Dividing up your marital assets during a divorce is never fun, but it can get downright ugly if you suddenly find out that you can't keep something that was clearly intended to be yours by a deceased relative.
We're talking about inheritances. Unfortunately, by the time most people think about how to protect their inheritance in the event of a divorce, it's often too late.
If you want to make certain that an inheritance you receive remains yours and yours alone in the event of a divorce, there are two keys to doing it:
Documentation helps establish the fact that the inheritance was meant for you alone and not jointly gifted to you and your spouse. For example, it may be fairly easy to convince a court that your great aunt left her diamond engagement ring to you and not to you and your husband equally. On the other hand, if your grandmother left you a waterfront vacation home, it would help to have a copy of the will where it specifies whether or not the gift is to you or you and your spouse.
Separation is the other big key to keeping your inheritance yours alone. The biggest mistake that people make is throwing their monetary inheritance into an existing joint savings account with their spouse.
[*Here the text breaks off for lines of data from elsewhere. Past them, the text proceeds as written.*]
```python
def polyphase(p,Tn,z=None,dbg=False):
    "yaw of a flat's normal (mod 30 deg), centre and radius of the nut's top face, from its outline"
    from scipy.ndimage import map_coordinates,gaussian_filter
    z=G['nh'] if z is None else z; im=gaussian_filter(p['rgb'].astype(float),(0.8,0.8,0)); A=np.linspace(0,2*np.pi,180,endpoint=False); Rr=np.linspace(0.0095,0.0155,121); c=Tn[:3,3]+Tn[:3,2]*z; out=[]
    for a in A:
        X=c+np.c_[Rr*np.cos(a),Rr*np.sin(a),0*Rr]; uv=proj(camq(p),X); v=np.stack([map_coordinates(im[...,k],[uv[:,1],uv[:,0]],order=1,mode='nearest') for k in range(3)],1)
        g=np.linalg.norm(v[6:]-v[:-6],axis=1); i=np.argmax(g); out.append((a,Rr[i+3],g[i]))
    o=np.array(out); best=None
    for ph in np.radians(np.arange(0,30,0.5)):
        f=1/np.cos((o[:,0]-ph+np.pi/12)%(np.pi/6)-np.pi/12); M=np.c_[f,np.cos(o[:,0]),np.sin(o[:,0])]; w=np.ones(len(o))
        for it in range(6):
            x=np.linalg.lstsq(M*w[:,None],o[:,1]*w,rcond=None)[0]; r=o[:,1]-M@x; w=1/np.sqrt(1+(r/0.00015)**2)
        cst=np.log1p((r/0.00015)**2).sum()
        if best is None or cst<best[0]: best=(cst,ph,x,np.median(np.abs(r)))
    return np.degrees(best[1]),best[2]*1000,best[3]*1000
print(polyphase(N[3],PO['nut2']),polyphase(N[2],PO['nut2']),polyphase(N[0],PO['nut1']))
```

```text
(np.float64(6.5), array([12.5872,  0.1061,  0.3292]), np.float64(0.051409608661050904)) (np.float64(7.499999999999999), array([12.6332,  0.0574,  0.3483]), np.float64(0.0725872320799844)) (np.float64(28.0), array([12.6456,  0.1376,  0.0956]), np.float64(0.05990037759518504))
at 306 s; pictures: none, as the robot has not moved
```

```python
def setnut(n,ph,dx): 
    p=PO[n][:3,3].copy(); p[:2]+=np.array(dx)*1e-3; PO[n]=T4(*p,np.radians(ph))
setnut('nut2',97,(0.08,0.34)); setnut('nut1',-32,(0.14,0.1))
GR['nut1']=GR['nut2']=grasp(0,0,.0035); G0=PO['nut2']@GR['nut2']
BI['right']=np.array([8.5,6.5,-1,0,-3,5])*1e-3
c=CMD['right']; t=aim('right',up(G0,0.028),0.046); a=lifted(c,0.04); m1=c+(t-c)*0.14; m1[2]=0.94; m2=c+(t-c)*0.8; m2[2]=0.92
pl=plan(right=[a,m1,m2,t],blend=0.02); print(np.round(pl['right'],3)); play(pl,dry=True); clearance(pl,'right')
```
Usually it's done by someone who has no inkling that they're headed for divorce court -- otherwise they'd likely be more cautious.
Unfortunately, once that inheritance money is mingled with other money, the court assumes that all the money is marital property -- even if the bank account only had a dollar in it prior to your big deposit. In addition, the act of putting someone else's name on the money means that you just conferred half ownership to that person.
Similarly, the best way to protect real estate that you inherit is to keep it in your name only. In addition, make sure that you clearly document who paid for any upkeep, repairs or taxes on the property, so that your spouse doesn't gain a claim by having his or her funds used for the property's maintenance.